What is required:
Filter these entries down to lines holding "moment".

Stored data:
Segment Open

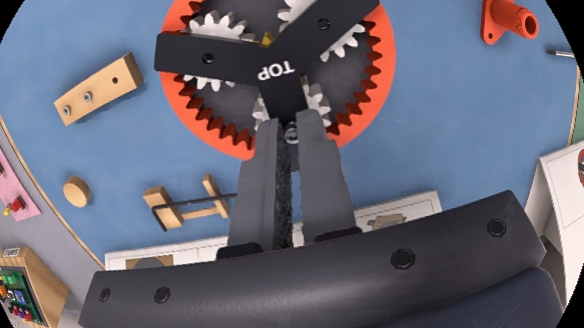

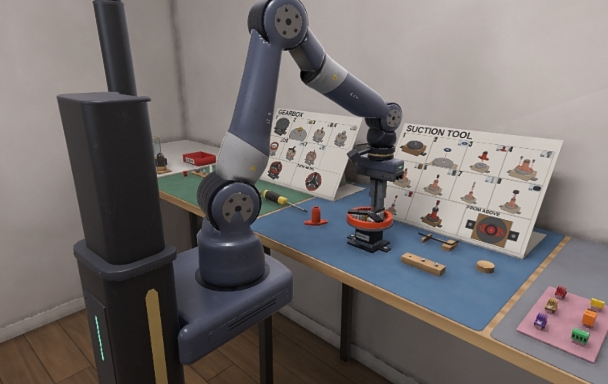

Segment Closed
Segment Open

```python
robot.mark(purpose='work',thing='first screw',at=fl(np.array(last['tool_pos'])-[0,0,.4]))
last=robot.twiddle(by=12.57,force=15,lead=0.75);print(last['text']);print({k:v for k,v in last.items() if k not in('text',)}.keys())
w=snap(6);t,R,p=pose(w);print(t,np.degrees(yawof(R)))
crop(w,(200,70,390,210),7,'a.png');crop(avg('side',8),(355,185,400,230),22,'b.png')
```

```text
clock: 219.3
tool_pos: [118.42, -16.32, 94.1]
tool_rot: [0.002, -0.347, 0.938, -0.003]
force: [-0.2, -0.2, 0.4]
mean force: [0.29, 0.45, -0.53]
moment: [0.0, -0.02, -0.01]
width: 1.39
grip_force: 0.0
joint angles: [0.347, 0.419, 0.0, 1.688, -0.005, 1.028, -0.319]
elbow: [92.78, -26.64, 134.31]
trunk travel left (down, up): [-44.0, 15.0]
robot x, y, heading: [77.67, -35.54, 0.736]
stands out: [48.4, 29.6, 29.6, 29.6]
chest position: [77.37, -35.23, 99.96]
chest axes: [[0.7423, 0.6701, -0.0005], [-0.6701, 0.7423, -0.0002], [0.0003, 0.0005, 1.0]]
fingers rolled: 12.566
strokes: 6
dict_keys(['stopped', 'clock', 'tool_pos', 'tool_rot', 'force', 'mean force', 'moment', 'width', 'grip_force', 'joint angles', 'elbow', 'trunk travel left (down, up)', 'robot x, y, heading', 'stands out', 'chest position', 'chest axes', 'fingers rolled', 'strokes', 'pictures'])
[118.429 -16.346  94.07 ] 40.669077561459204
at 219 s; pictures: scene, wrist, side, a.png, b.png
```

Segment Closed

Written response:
moment: [0.0, -0.02, -0.01]
dict_keys(['stopped', 'clock', 'tool_pos', 'tool_rot', 'force', 'mean force', 'moment', 'width', 'grip_force', 'joint angles', 'elbow', 'trunk travel left (down, up)', 'robot x, y, heading', 'stands out', 'chest position', 'chest axes', 'fingers rolled', 'strokes', 'pictures'])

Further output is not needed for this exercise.